Mature size & growth rate
How big does String of Turtles (Peperomia prostrata) get?
Also called String of Turtles, Trailing Peperomia, Magic Marmer.
More about string of turtles
About String of Turtles
Peperomia prostrata · also called String of Turtles, Trailing Peperomia · houseplant
String of Turtles is a small trailing semi-succulent peperomia prized for round leaves patterned like tortoise shells. Its one defining need is restraint with water: the fleshy stems and leaves store moisture, so it rots fast in soggy compost and should only be watered once the top of a free-draining mix has dried.
Mature size: Trails to roughly 20-30 cm (occasionally longer) with a spread of 10-50 cm; reaches its ultimate size in about 2-5 years, per the RHS.
Watch for — Mushy, rotting stems and leaves: Overwatering and slow-draining soil are the prime cause; stems go soft and translucent from the base. Let the mix dry between waterings and pot in a chunky, free-draining medium.
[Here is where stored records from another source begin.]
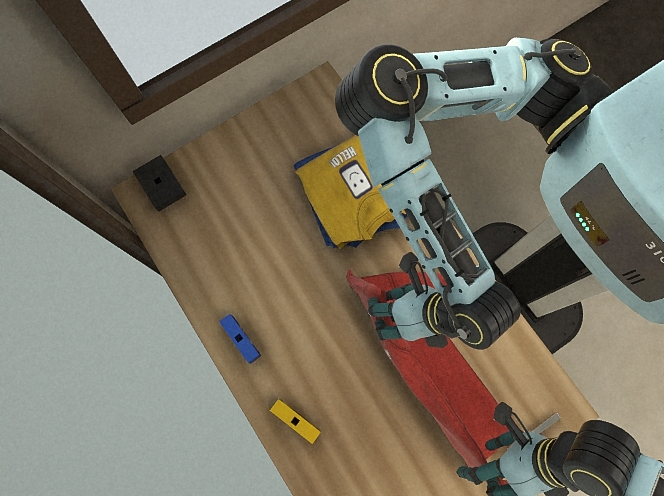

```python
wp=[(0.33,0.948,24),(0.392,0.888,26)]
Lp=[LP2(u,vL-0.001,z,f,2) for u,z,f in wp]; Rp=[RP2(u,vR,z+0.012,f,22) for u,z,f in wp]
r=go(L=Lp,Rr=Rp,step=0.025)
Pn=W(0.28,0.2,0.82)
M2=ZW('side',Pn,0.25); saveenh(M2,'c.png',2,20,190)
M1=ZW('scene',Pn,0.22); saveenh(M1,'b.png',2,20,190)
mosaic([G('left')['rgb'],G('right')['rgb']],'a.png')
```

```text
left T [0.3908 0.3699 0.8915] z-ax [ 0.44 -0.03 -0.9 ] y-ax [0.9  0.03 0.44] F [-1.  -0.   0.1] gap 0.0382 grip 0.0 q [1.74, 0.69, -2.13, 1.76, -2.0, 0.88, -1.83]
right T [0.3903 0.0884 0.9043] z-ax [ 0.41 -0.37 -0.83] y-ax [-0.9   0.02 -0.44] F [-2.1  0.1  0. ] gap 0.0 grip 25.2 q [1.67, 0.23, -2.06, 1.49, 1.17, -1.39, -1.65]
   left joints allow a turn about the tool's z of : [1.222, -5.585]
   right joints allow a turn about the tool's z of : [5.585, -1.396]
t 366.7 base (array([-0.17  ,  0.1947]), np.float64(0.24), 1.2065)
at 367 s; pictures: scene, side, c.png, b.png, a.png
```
Indoor size vs how big it gets in the wild
String of Turtles does not get tall — it gets long. Size here is about stem length and how you train or cut it, not how much floor it claims. Indoors and in a pot, expect trails to roughly 20-30 cm (occasionally longer) with a spread of 10-50 cm. In the ground with no restriction it is a completely different plant — reaches its ultimate size in about 2-5 years, per the rhs. — which is why the pot, the light and the pruning matter so much for the size you actually end up with.
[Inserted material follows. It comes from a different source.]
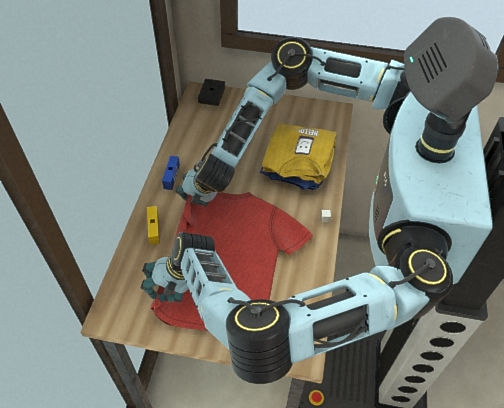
Growth shows up as lengthening stems that trail down or climb up a support; the plant can be kept tiny or grown metres long from the exact same root system.
Growth rate and years to mature
String of Turtles is a slow grower. Realistically, expect many years — it gains very little each season, so it can hold the same shelf-sized footprint for 5-10+ years. Its feeding profile backs this up: feed only during active growth in spring and summer, using a balanced liquid houseplant feed diluted to half strength about once a month. it is a light feeder, so stop entirely in autumn and winter; over-feeding causes salt build-up and weak, leggy growth rather than fuller foliage.
Want this turned into the right next pot at the right moment? The pot size calculator and the string of turtles repotting guide cover when and how much to size up — pot size is one of the biggest levers on how fast string of turtles grows.
How to keep string of turtles smaller
You are not stuck with the maximum size. For string of turtles specifically, these are the levers, in order of impact:
- Trim the longest vines back to the length you want — string of turtles takes hard cutting well and bushes out from the cut.
- Cut just above a leaf node; each trimmed stem usually branches into two, so pruning makes it fuller, not sparser.
- The cuttings root easily in water or mix, so "keeping it smaller" doubles as free new plants.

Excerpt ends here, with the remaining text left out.